Blessed the man who follows not
the counsel of the wicked
Nor walks in the way of sinners,
nor sits in the company of the insolent,
But delights in the law of the LORD
and meditates on his law day and night.
R. Those who follow you, Lord, will have the light of life.
He is like a tree
planted near running water,
That yields its fruit in due season,
and whose leaves never fade.
Whatever he does, prospers.
R. Those who follow you, Lord, will have the light of life.
Not so the wicked, not so;
they are like chaff which the wind drives away.

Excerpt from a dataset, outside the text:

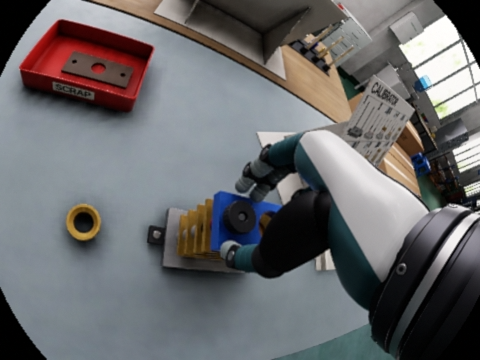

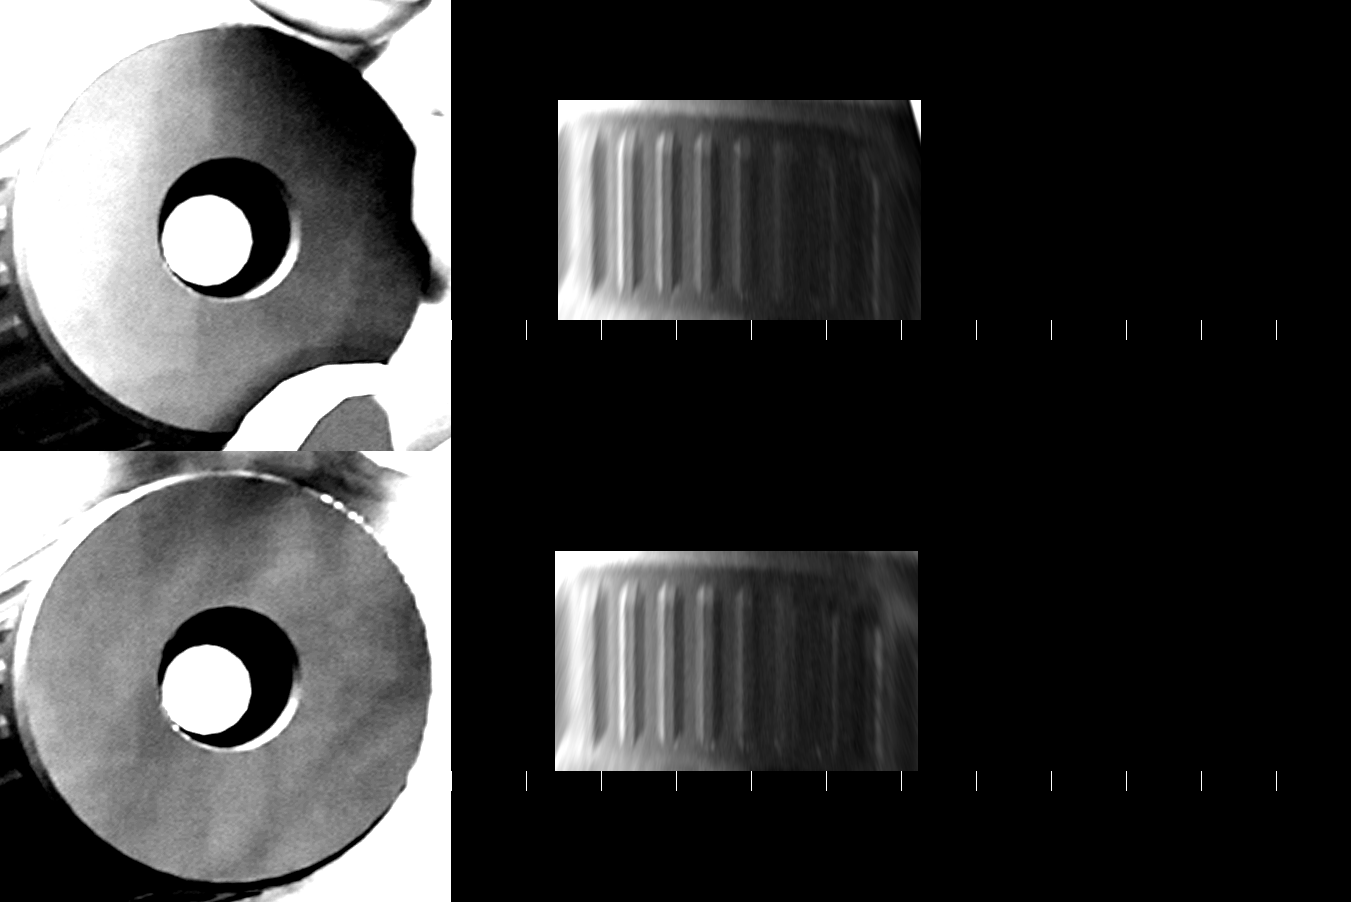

For the LORD watches over the way of the just,
but the way of the wicked vanishes.
R. Those who follow you, Lord, will have the light of life.

Gospel lk 11:42-46

The Lord said:
“Woe to you Pharisees!
You pay tithes of mint and of rue and of every garden herb,
but you pay no attention to judgment and to love for God.
These you should have done, without overlooking the others.
Woe to you Pharisees!
You love the seat of honor in synagogues
and greetings in marketplaces.
Woe to you!
You are like unseen graves over which people unknowingly walk.”Then one of the scholars of the law said to him in reply,
“Teacher, by saying this you are insulting us too.”
And he said, “Woe also to you scholars of the law!
You impose on people burdens hard to carry,
but you yourselves do not lift one finger to touch them.”